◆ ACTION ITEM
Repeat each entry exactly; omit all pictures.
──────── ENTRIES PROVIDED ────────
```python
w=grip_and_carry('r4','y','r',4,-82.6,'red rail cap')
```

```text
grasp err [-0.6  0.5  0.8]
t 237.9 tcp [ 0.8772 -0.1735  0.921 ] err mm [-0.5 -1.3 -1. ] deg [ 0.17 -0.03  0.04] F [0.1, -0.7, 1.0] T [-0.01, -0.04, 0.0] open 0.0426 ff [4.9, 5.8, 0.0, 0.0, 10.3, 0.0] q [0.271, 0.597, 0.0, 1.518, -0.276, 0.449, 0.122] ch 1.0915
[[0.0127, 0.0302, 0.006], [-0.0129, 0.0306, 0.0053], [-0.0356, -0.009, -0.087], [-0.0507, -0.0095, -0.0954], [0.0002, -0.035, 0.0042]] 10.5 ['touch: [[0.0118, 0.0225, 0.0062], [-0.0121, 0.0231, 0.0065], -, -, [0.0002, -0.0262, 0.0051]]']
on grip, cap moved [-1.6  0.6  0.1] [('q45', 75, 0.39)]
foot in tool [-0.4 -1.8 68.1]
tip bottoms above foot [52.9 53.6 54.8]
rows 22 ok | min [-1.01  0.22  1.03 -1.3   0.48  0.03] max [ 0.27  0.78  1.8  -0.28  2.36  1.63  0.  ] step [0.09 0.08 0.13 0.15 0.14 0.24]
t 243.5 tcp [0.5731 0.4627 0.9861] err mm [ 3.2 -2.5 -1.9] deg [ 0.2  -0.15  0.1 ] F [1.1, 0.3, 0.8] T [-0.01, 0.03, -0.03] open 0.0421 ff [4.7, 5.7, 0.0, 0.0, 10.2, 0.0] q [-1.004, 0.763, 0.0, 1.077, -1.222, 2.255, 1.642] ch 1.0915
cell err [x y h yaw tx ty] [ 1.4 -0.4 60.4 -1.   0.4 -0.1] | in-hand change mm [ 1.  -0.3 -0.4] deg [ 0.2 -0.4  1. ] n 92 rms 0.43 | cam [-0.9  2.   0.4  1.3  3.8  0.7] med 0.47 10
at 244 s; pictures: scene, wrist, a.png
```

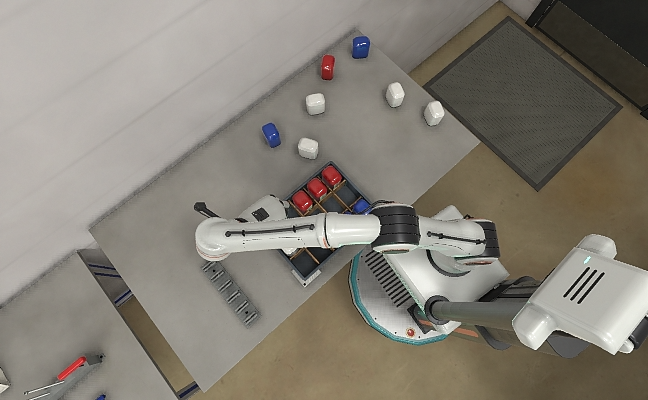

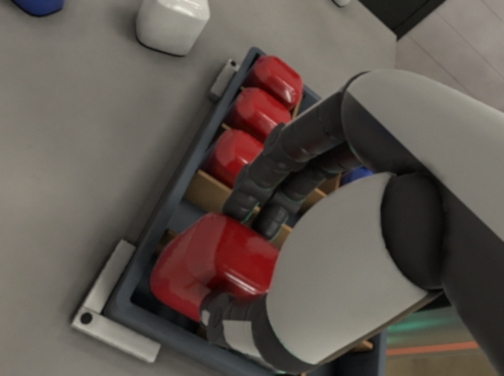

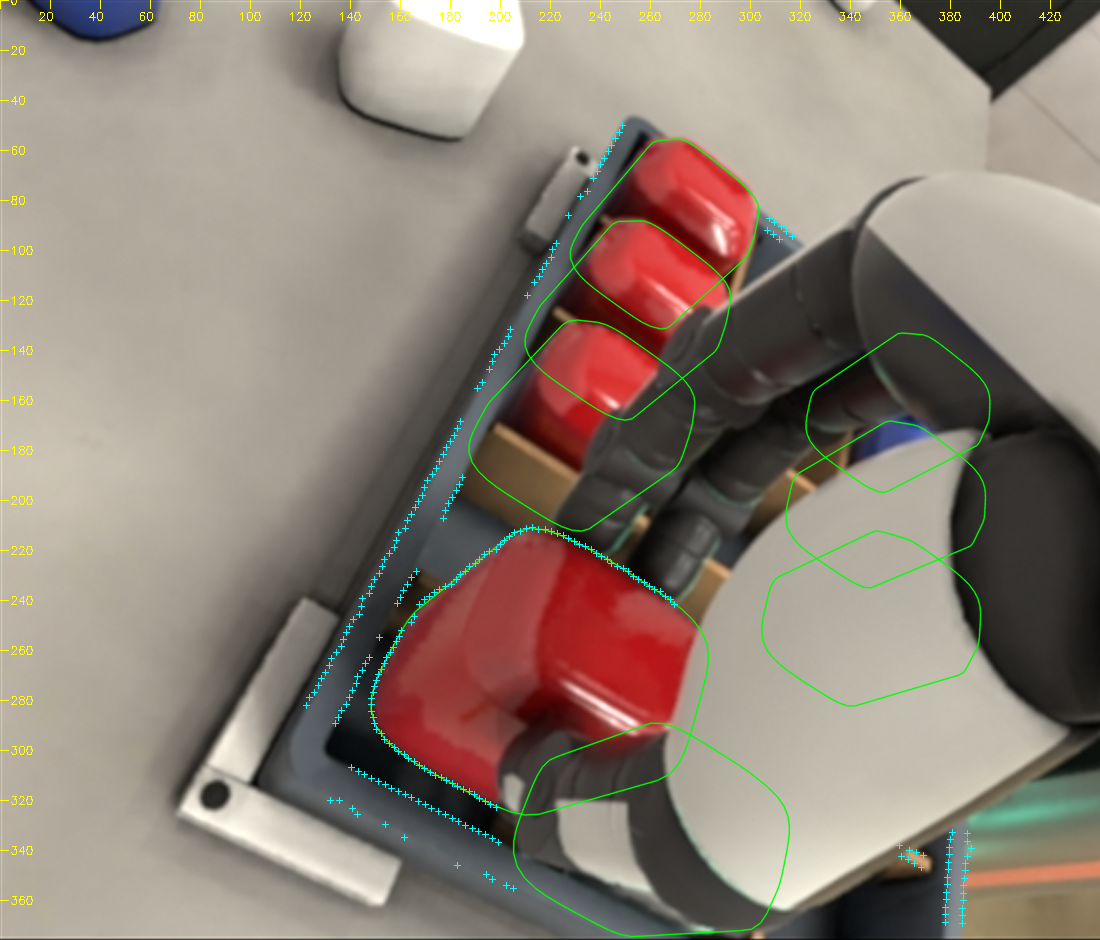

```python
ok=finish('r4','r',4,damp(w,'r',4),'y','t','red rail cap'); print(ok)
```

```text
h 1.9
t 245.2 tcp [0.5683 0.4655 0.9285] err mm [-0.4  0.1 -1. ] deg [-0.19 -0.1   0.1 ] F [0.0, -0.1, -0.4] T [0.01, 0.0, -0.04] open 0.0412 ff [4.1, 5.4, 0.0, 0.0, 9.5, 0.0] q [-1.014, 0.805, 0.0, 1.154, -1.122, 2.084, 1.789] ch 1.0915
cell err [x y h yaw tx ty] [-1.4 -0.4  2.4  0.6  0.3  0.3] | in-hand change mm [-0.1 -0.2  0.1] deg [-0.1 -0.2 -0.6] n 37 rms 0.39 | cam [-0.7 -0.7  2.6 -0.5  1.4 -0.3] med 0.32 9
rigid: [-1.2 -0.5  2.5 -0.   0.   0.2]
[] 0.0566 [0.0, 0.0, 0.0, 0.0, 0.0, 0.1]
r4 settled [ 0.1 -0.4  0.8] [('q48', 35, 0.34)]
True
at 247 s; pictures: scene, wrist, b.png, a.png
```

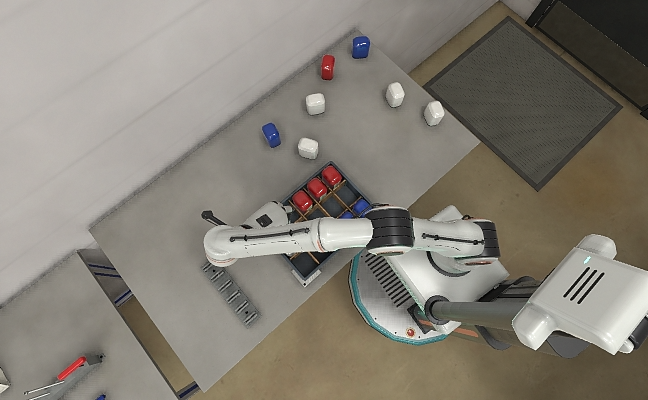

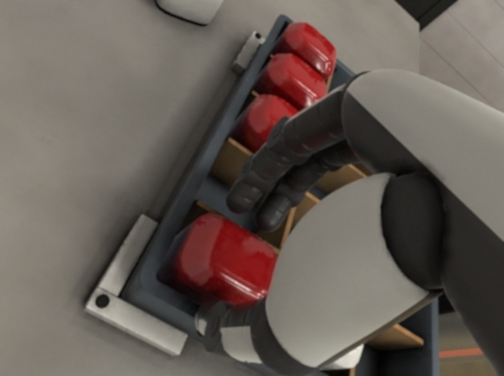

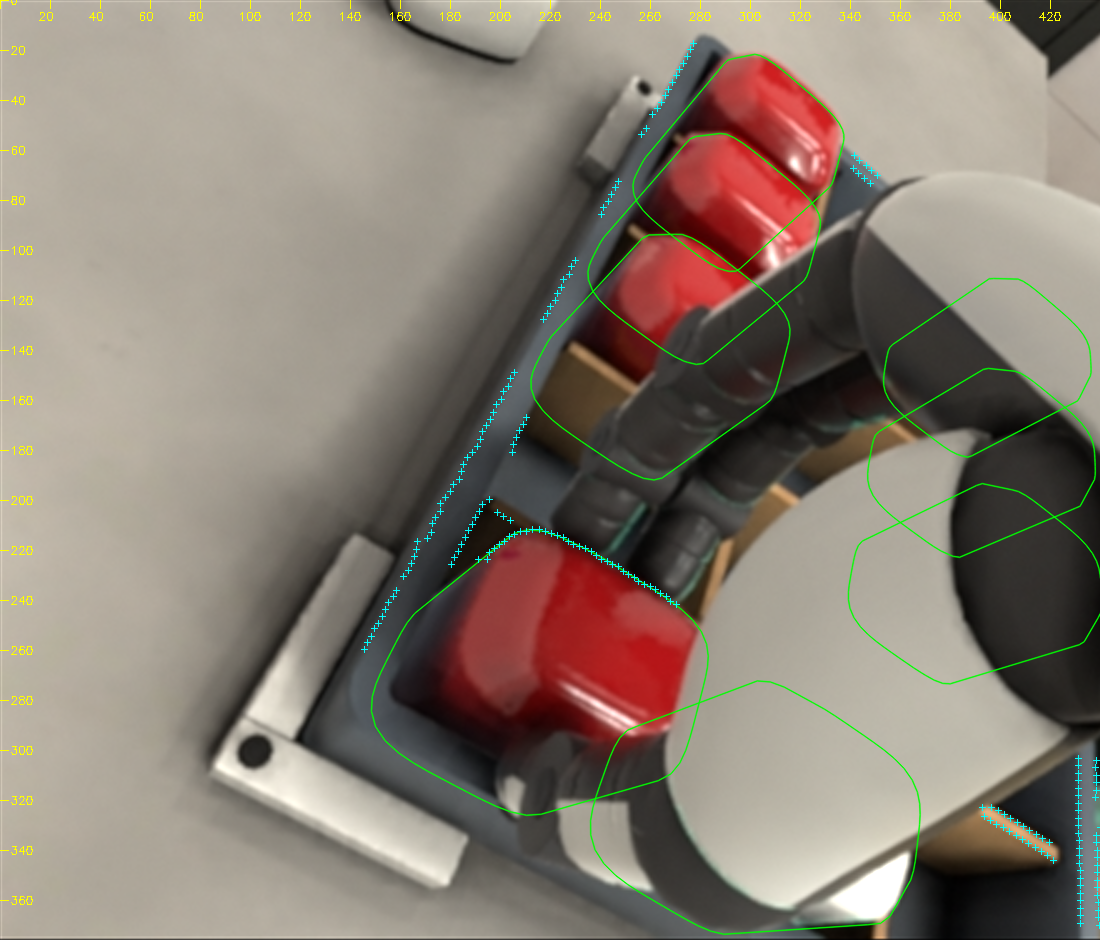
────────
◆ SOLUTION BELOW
```python
w=grip_and_carry('r4','y','r',4,-82.6,'red rail cap')
```

```text
grasp err [-0.6  0.5  0.8]
t 237.9 tcp [ 0.8772 -0.1735  0.921 ] err mm [-0.5 -1.3 -1. ] deg [ 0.17 -0.03  0.04] F [0.1, -0.7, 1.0] T [-0.01, -0.04, 0.0] open 0.0426 ff [4.9, 5.8, 0.0, 0.0, 10.3, 0.0] q [0.271, 0.597, 0.0, 1.518, -0.276, 0.449, 0.122] ch 1.0915
[[0.0127, 0.0302, 0.006], [-0.0129, 0.0306, 0.0053], [-0.0356, -0.009, -0.087], [-0.0507, -0.0095, -0.0954], [0.0002, -0.035, 0.0042]] 10.5 ['touch: [[0.0118, 0.0225, 0.0062], [-0.0121, 0.0231, 0.0065], -, -, [0.0002, -0.0262, 0.0051]]']
on grip, cap moved [-1.6  0.6  0.1] [('q45', 75, 0.39)]
foot in tool [-0.4 -1.8 68.1]
tip bottoms above foot [52.9 53.6 54.8]
rows 22 ok | min [-1.01  0.22  1.03 -1.3   0.48  0.03] max [ 0.27  0.78  1.8  -0.28  2.36  1.63  0.  ] step [0.09 0.08 0.13 0.15 0.14 0.24]
t 243.5 tcp [0.5731 0.4627 0.9861] err mm [ 3.2 -2.5 -1.9] deg [ 0.2  -0.15  0.1 ] F [1.1, 0.3, 0.8] T [-0.01, 0.03, -0.03] open 0.0421 ff [4.7, 5.7, 0.0, 0.0, 10.2, 0.0] q [-1.004, 0.763, 0.0, 1.077, -1.222, 2.255, 1.642] ch 1.0915
cell err [x y h yaw tx ty] [ 1.4 -0.4 60.4 -1.   0.4 -0.1] | in-hand change mm [ 1.  -0.3 -0.4] deg [ 0.2 -0.4  1. ] n 92 rms 0.43 | cam [-0.9  2.   0.4  1.3  3.8  0.7] med 0.47 10
at 244 s; pictures: scene, wrist, a.png
```




```python
ok=finish('r4','r',4,damp(w,'r',4),'y','t','red rail cap'); print(ok)
```

```text
h 1.9
t 245.2 tcp [0.5683 0.4655 0.9285] err mm [-0.4  0.1 -1. ] deg [-0.19 -0.1   0.1 ] F [0.0, -0.1, -0.4] T [0.01, 0.0, -0.04] open 0.0412 ff [4.1, 5.4, 0.0, 0.0, 9.5, 0.0] q [-1.014, 0.805, 0.0, 1.154, -1.122, 2.084, 1.789] ch 1.0915
cell err [x y h yaw tx ty] [-1.4 -0.4  2.4  0.6  0.3  0.3] | in-hand change mm [-0.1 -0.2  0.1] deg [-0.1 -0.2 -0.6] n 37 rms 0.39 | cam [-0.7 -0.7  2.6 -0.5  1.4 -0.3] med 0.32 9
rigid: [-1.2 -0.5  2.5 -0.   0.   0.2]
[] 0.0566 [0.0, 0.0, 0.0, 0.0, 0.0, 0.1]
r4 settled [ 0.1 -0.4  0.8] [('q48', 35, 0.34)]
True
at 247 s; pictures: scene, wrist, b.png, a.png
```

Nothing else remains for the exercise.